For the platform itself, the new rules force its competitive logic to “retrack”
In the past, some platforms have used “low prices” as the core or even the sole lever of competition, with traffic and data advantages, leading to distortions of an industrial nature。
In support of this model, it is argued that low-cost access to users, large markets and short-term benefits for platforms and consumers. The size of the subsidy did indeed pull the order。
However, opponents pointed out that such “inner volume” competition was not sustainable. It squeezes the profits of the entire industrial chain, harming not only businesses but also the long-term interests of workers, such as consumers (accessing low-quality goods) and riders. In its comments, song-wan said that this led the platform to fall into a zero-sum game of “flow distribution” rather than creating incremental value。
The introduction of the new regulations is essentially a mandatory “correction” of the platform's competitive logic. Rather than simply rejecting low prices, it draws a line between “legitimate competition” and “distorting low prices”. The platform can no longer manipulate prices through algorithms and traffic hegemonics and must turn to competition under transparent rules。
This means that the algorithmic capability of the platform needs to be repositioned. Experts suggested that algorithms should be used more to optimize areas of aggregate value creation in society, such as matching supply and demand, reducing stock losses and improving logistics efficiency, rather than for price discrimination or flow coercion. The focus of platform competition will shift from “who gets lower” to “who gets better quality, better service and more efficient”。
Integration of judgement: a systematic re-engineering, but implementation is key
By combining these three perspectives, we can draw an integrated conclusion: the internet platform price conduct rules are not a patchwork for a single image, but a systematic re-engineering of the platform's economic price order。

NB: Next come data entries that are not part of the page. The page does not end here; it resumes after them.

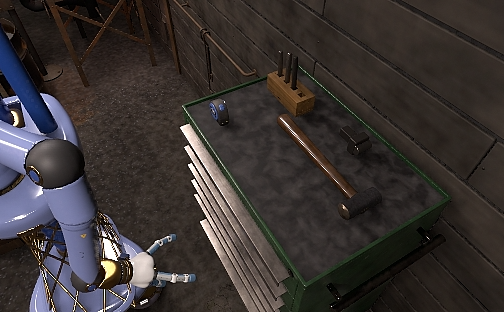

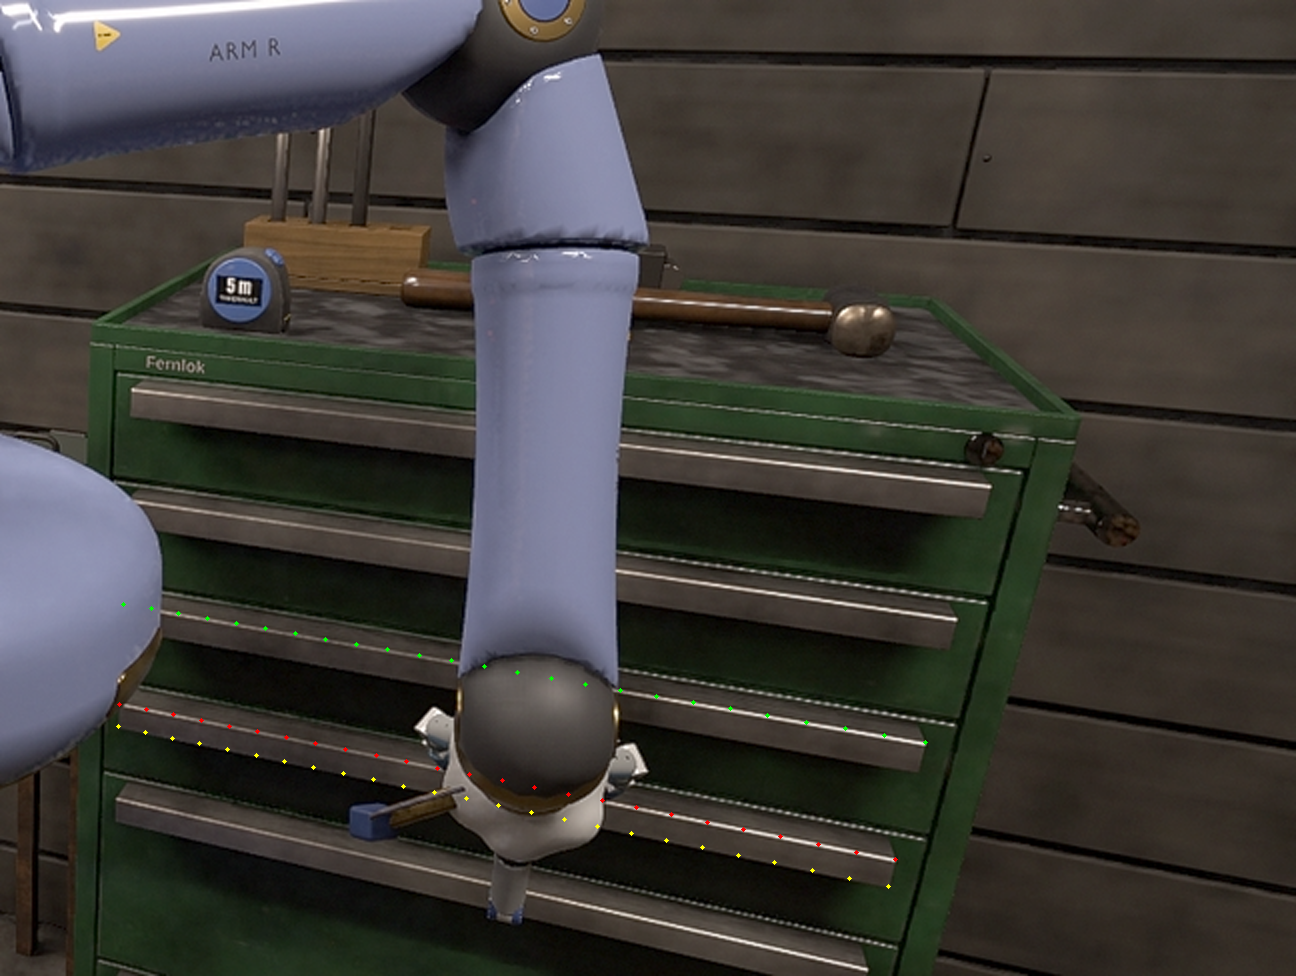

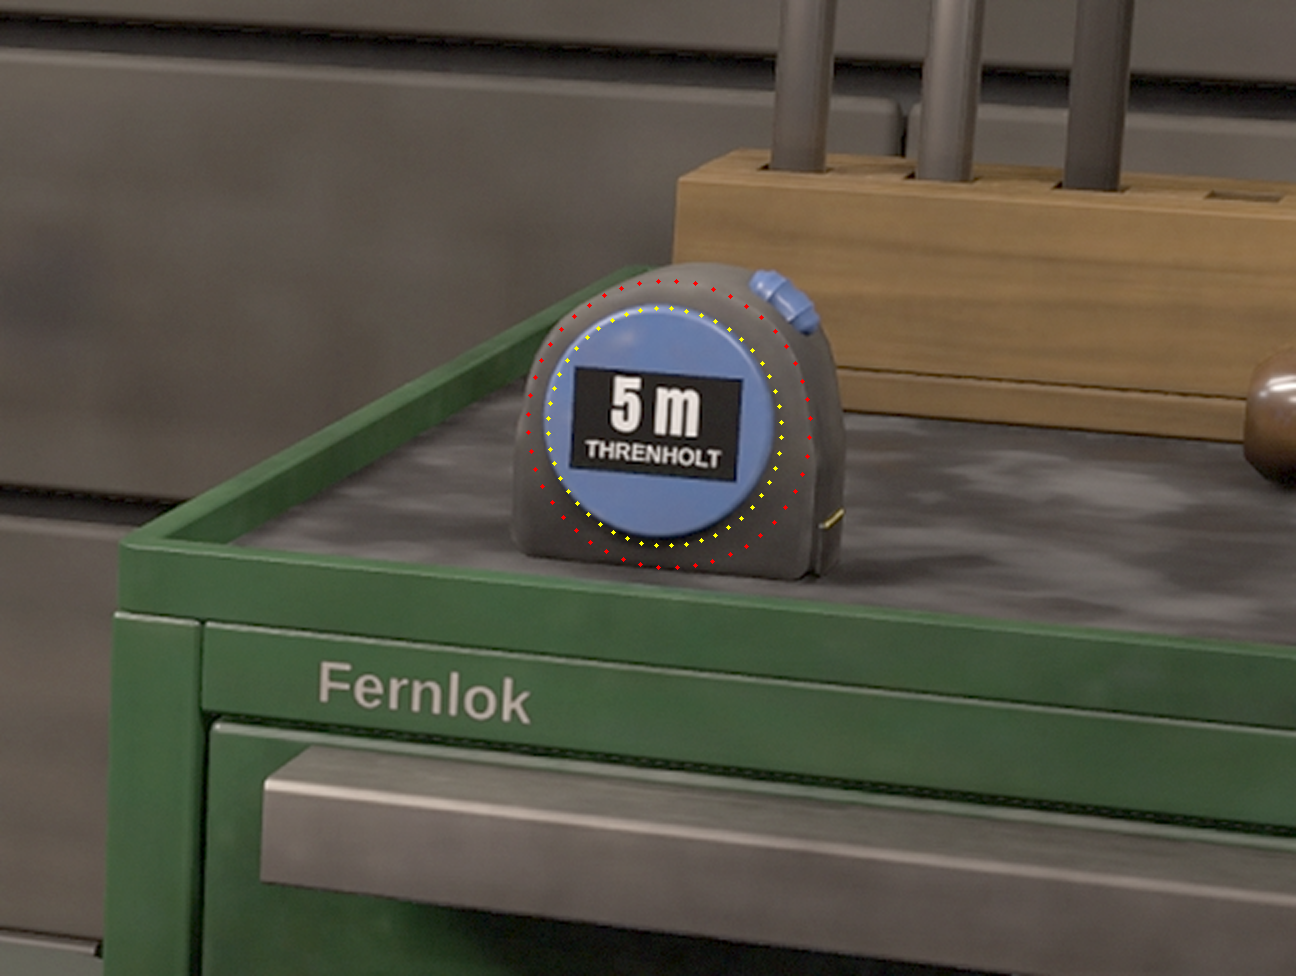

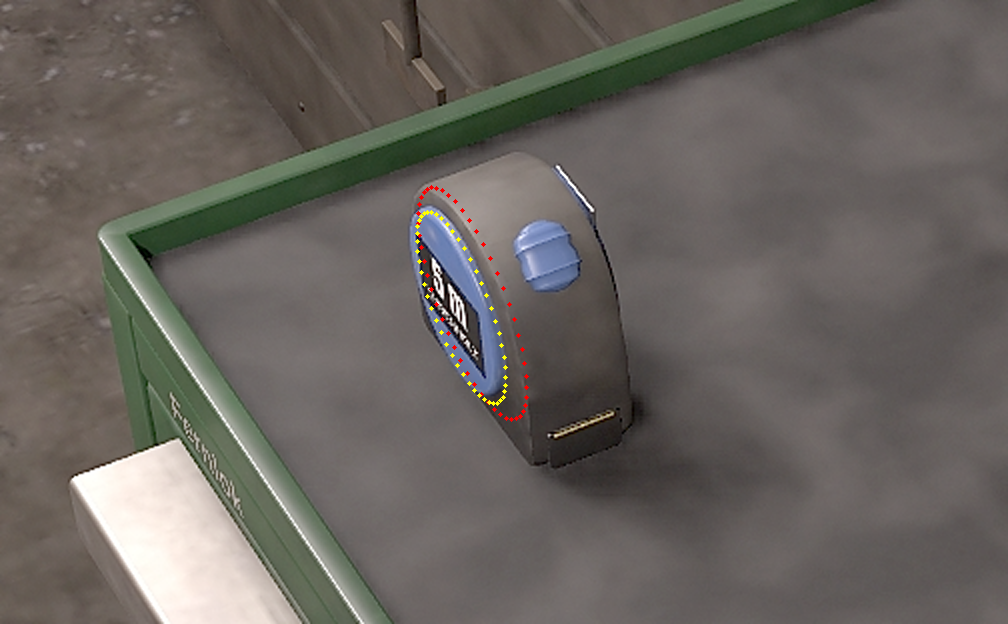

It simultaneously aims at three main points of distress for consumers (fair and transparent), business (autonomous rights) and platform (competition norms), and attempts to break through with a set of rules. Its core logic is to stabilize the quality of supply by safeguarding the right of merchants to independently price, and to boost demand confidence by protecting consumers ' right to fair trade, ultimately forcing the platform to abandon short-term flows and turn to long-term value creation。

The new regulations have shown preliminary results. On the eve of implementation, the main platform of the three sectoral organizations conducted self-censorships, which showed a “manifest improvement” in price behaviour. The head electrician and the local living platform have begun to remove the mandatory pricing system and optimize price publicity。
However, the vitality of the rules lies in their implementation. The complexity of algorithms, the difficulty of obtaining evidence and the potential for new means of circumvention from the platform are challenges for future regulation. The real roots of the new regulations will depend on the sustainability of normality, precision regulation and the effective use of the rights granted by the new regulations by consumers and businesses。
The ultimate goal of this governance is to build a healthy digital ecology of business ownership, fair competition on platforms, and rational choices by consumers. The shift from “price battles” to “value battles” is a necessary, albeit inevitable, road to high-quality development for the platform economy。